THE FARTHEST (2017): Review by Amelie Lasker

In August 1977, NASA launched the Voyager mission, sending two spacecraft to take pictures of the outer planets. An incredibly successful mission, the Voyager team collected incredible images of Jupiter, Saturn, Uranus, Neptune, and their moons, and even now, 40 years later, the spacecraft continue to send down new information from interstellar space. In documentary The Farthest, writer and director Emer Reynolds captures the courage and poignancy of this endeavor, of sending a piece of humanity into the unknown, where it will outlive us all. (AEL: 4/5)

Review by FF2 Intern Amelie E. Lasker  

From the beginning, the scientists behind the Voyager mission designed the spacecraft to be limitless in its achievements. Jimmy Carter’s administration set the mission to fly only by Jupiter and Saturn, but the NASA engineers at CalTech made sure nothing in their design would prevent the spacecraft from moving beyond those planets. And they did! Voyager One and Two took pictures of Jupiter, Saturn, Uranus, Neptune, and their moons, making rich discoveries, like active volcanism on Io, and the strange contortions of Uranus’ askew magnetic field.

This mission is discovery for the sake of itself, gathering knowledge that doesn’t necessarily need to lead to new technology. As theoretical physicist Lawrence Krauss puts it, they’re asking how without pausing at why. “It’s a very child-like thing to ask a million questions,” says Candy Hansen-Koharcheck, one of the mission’s imaging scientists, “and some of us never grow up!”

The scientists find it funny that it’s not the mission’s scientific discoveries¾the physical and chemical details of the distant planets¾that captures the public imagination. Instead, people always want to know about the messages the spacecraft contain: The Golden Record, a collection of audio recordings selected to depict the experience of living on Earth for any extraterrestrial life that might be listening. The choices behind this piece of the mission are fascinating, and it’s no wonder that they are universally inspiring.

What can it mean to represent Earth in one self-contained record?

The team chose two and a half hours of sounds from our planet, including a range from animal calls to Chuck Berry. The Record then includes half an hour of messages in different languages. The possibility of intelligent extraterrestrial life is at once hopeful and worrying for those recording the messages. The Chinese Mandarin representative, for example, says poignantly, “Hope everyone’s well. We are thinking about you all. Please come here to visit us when you have time.” The Voyager scientists speculate: if this message did reach aliens somewhere, would they be able to interpret it? And would their response be friendly?

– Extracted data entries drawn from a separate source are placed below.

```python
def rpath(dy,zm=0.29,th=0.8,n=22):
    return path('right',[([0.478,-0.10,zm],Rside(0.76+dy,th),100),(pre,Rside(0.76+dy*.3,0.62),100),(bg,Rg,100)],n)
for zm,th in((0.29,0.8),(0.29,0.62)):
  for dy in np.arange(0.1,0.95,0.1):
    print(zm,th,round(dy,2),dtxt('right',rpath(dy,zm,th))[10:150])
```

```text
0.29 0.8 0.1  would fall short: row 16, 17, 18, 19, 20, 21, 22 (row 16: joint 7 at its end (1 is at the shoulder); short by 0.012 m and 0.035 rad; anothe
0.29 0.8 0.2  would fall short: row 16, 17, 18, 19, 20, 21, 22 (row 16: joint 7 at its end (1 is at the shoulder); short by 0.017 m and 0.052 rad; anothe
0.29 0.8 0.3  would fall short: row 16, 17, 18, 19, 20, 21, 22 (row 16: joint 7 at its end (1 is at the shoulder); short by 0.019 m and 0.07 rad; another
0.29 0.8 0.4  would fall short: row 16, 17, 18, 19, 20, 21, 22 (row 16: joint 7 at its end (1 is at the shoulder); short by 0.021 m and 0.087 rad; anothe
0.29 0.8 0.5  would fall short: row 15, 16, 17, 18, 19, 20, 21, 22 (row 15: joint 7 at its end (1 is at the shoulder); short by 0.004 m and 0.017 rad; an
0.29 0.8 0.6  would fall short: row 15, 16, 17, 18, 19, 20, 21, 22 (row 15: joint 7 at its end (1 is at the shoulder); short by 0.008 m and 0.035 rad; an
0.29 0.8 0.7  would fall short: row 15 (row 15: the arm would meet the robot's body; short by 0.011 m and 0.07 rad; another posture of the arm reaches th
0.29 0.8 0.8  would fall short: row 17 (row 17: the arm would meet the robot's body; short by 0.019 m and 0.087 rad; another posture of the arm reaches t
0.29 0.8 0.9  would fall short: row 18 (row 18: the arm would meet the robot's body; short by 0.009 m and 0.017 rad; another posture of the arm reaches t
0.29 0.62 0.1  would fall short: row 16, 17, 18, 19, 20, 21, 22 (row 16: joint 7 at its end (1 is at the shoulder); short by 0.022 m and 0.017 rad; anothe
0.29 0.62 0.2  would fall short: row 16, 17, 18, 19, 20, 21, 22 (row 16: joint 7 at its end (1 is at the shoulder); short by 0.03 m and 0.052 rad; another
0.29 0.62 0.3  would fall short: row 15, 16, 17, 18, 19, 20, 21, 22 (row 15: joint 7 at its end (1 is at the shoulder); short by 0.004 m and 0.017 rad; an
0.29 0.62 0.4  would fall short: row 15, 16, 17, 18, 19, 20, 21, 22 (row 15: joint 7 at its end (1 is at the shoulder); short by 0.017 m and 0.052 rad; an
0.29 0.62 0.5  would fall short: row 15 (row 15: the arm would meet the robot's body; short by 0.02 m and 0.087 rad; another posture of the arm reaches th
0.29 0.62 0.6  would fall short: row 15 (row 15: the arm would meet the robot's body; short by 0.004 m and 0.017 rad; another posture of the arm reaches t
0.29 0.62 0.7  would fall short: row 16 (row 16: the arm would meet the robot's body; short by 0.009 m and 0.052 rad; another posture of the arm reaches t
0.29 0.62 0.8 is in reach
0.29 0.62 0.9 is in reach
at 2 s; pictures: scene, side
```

To me, these kinds of questions are what the documentary explores best. The concepts underlying this mission are profound: one scientist points out that regardless of whether the mission might reach life on other planets someday, a piece of humanity is speeding out beyond our solar system, and it will outlive not only us, but probably our sun, too. In a press conference, Carl Sagan shows Voyager One’s image of our solar system. At first glance, Earth seems to be missing from the image, but when Sagan zooms in, it is visible as a tiny blue dot. Sagan explains that the image reminds us that we are unfathomably small and alone, and that we have to value what we have. The Farthest deftly highlights the beauty of the images of the outer planets, the courage of the scientists behind those images, and the poignancy of what they teach us.

© Amelie E. Lasker (8/16/17) FF2 Media

Top Photo: Saturn as seen from Voyager One.

Middle Photo: Carl Sagan shows Voyager One’s picture of the Earth, a speck of dust in a sunbeam.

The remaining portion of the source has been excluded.